My brother said something pretty cool as regards the role of intent in analyzing a work. Why should we leave it up to the creator to tell us how to look at a piece of media? This applies even more when said creator clearly didn't care all that much about the work's messaging. The writers of Trolls are far from the first people I'd ask when trying to understand how to understand Troll as commodity. When analyzing a piece of media, I think you have to, on at least some level, view it as a perfected object. If something is in a movie, then we should partially understand it as something that was meant to be in that movie, and if that element tells us something, we shouldn't ignore that element just cause the writer was supposedly not paying attention to it. Trolls are a lot of things. One of those things is a toy. I think we miss part of the picture if we disregard that, and it doesn't overly matter whether that was supposed to be part of the picture.

Oh right, I forgot Trolls was a movie based on the naked squat kebler cookie lookin' hippie elves from yesteryear. I was thinking of the cinematic classic Troll 2 when I looked at the post

PresentPerfect
Author Interviewer

Whenever I accuse something of flinging loud noises and bright, flashing colors at its audience, I will think back to this post and rest assured that people who like that kind of thing exist and they are four.

4834251 Or are on very strong drugs.

I saw this on the seat-back screen of an airline flight from LA back to wherever it is I live now.

I couldn't get the sound to work. I think it was better that way.

they are apparently made of E, so these ogres want to eat them because it's the only way they can ever be happy.
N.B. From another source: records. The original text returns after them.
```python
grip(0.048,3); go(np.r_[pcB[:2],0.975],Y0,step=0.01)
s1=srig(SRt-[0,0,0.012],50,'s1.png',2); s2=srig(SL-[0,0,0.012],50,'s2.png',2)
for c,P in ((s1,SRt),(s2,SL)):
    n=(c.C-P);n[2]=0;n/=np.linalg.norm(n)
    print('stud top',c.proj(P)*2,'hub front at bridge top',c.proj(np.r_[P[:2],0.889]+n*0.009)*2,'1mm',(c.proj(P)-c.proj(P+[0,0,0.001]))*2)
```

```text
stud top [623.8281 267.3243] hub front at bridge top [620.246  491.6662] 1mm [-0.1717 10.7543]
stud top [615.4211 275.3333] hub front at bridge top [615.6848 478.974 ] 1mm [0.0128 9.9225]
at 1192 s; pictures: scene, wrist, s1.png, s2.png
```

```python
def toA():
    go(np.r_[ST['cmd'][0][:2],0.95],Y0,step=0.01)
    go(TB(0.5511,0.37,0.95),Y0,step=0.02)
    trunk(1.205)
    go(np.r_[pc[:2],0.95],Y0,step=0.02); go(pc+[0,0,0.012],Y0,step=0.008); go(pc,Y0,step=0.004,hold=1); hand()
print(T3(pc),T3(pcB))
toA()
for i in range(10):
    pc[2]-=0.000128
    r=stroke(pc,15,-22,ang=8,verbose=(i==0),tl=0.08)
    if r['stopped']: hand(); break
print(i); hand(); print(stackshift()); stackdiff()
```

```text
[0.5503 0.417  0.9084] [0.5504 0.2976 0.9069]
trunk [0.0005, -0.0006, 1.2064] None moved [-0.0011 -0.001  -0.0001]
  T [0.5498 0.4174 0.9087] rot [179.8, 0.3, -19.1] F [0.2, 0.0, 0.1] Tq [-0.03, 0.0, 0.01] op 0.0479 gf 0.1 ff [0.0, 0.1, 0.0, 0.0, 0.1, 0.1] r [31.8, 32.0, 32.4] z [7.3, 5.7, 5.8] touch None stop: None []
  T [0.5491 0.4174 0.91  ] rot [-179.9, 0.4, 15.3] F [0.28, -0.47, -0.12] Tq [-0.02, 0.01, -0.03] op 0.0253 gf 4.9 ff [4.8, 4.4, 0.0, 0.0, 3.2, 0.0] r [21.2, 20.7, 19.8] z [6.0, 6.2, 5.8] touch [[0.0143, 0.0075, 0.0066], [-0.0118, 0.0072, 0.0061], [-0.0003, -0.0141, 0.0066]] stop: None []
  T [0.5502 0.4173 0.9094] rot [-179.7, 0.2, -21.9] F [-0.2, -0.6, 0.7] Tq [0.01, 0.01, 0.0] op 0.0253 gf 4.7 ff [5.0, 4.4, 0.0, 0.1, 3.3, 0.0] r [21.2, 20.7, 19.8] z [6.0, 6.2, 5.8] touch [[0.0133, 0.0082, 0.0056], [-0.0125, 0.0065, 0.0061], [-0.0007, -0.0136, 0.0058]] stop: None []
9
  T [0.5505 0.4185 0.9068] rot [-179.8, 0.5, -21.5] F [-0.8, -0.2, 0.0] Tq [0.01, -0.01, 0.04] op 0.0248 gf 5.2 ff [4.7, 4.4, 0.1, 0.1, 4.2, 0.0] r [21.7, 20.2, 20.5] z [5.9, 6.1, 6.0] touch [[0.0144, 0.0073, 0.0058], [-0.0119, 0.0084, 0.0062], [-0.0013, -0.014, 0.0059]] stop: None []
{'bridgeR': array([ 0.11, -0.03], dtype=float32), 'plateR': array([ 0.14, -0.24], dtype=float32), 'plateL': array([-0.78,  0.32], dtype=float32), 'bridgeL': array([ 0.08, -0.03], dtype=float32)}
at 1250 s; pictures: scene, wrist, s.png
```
Dark Crystal did it first.

4834126

May I ask why the toddler was coming down off heavy pain killers?:rainbowhuh:

Presumably because BlazzingInferno ran out. It's hard to keep them in stock when you've got a toddler to keep quiet. :trixieshiftleft:

I will say it was far more interesting and entertaining than the MLP movie, but not as well constructed.

Define constructed. :P

a character that farts glitter

Oh man right up my alley.

I never watched Trolls.

I was not a part of the Trolls epidemic craze that took place... whenever it took place, so I didn't take it as too much advertising for toys. When my family and I sat down to watch it one night, I just told myself to suffer through it and be done with it. I've not watched it since.

But surprisingly enough, it was better than I had expected. I was expecting this overly saccharine main character, but Poppy was more reasonable in her optimism than I would've expected. I was expecting that typical snarkiness in Branch that comes with dissenters, but I found myself liking him. I thought the main character would be this pop-culture-referencing twat, but I found her legitimately villainous (even though her plan to become royalty seemed nonsensical). I liked some of the other side characters (but I did not like the DJ), and I found the dating plotline to be... charming, I guess?

The humor didn't always hit (in fact, when Branch confesses what happened to his grandmother, to have been immediately followed by a joke from the DJ, I cringed), but to me, it was like controlled psychedelia. I was somehow able to follow what was going on, and appreciated how simple it all seemed, and the crazy bits were like spices to the meat of it. I didn't expect it, and am not sure whether I should be ashamed of myself for liking it, but I do. I unsarcastically liked this movie.

But there are a few other movies I like that other people may find weird: The Nut Job, The Swan Princess 5 (yes, really), The Aristocats... I'm a part of the odd group of people.